Evolution and Optimization of JD Retail Advertising Online Model System: From Deep Learning to Distributed Graph Computing and Power Collaboration

As e‑commerce expands, JD Retail Advertising's technology team faces higher demands on iteration efficiency, parameter scale, and compute power, prompting deep optimization of heterogeneous computing frameworks.

1. Current Status

Algorithm strategies are crucial for understanding user behavior and optimizing ad delivery. The model system supports search, recommendation, focus, and external ads, forming the backbone of deep‑learning modeling across the ad chain.

Platform Capabilities

High throughput and concurrency: hundreds of billions of PV, millions of QPS.

Low latency, high reliability: trillions of estimations per second, millisecond latency, 99.99% availability.

Cluster scale: over 10,000 nodes.

Iteration cycle: three releases per day.

System Capabilities

TB‑level model estimation.

CPU/GPU heterogeneous computing.

Minute‑level online learning.

Real‑time graph computation with billions of nodes and edges.

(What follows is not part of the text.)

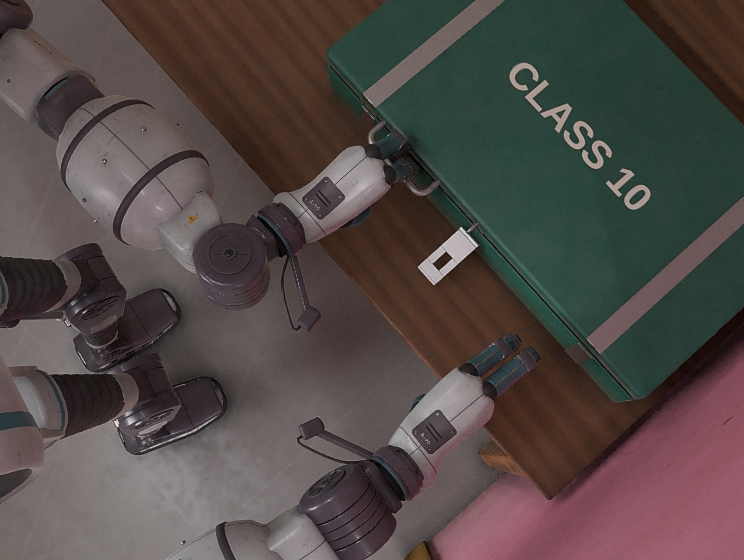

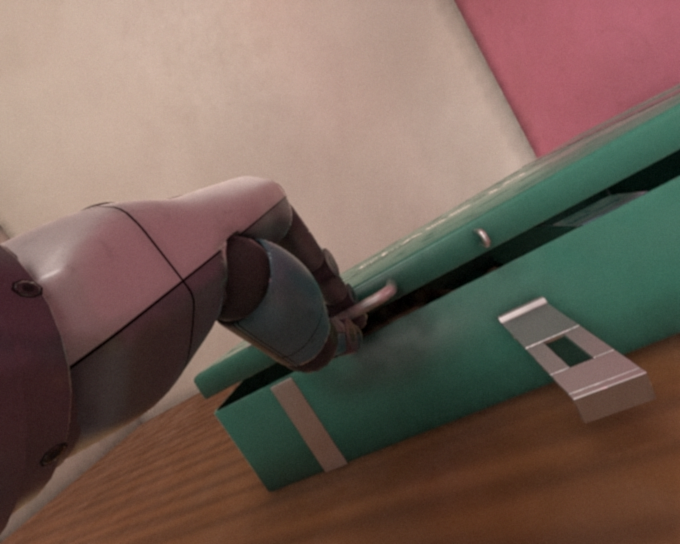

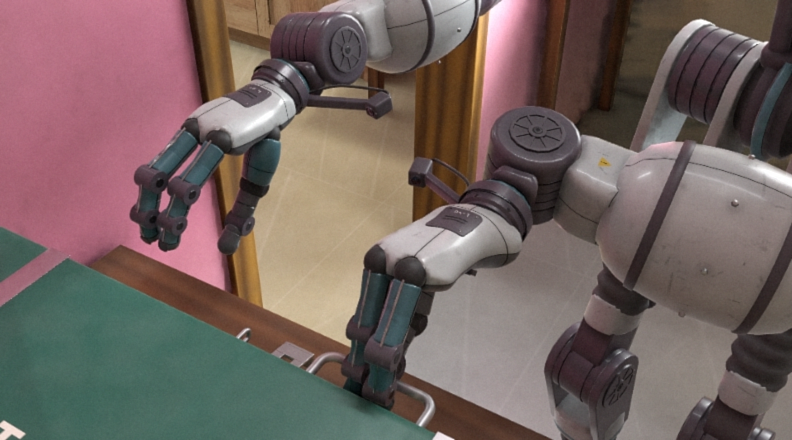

Hierarchical compute: real‑time, offline, near‑line.

2. Development Stages

2.1 Deep‑Learning Era – Unified Architecture & Faster Iteration

Early systems lacked unified architecture, leading to high business integration cost, fragmented features, and tight algorithm‑engine coupling. The solution introduced three core modules:

Model Access Service : traffic control and decoupling from business logic.

Feature Compute Service : unified data management and feature extraction.

Model Inference Service : unified inference, updates, and logging.

Key functions of model access include dynamic traffic routing, parallel traffic distribution, and traffic protection.

2.2 Large‑Model Era – Scaling Model Size & Timeliness

Introducing massive models (Transformer‑based) raised complexity, parameter scale (from billions to hundreds of billions), and reduced timeliness. A distributed graph‑computing architecture was built to boost compute power, support larger models, and enable minute‑level online learning.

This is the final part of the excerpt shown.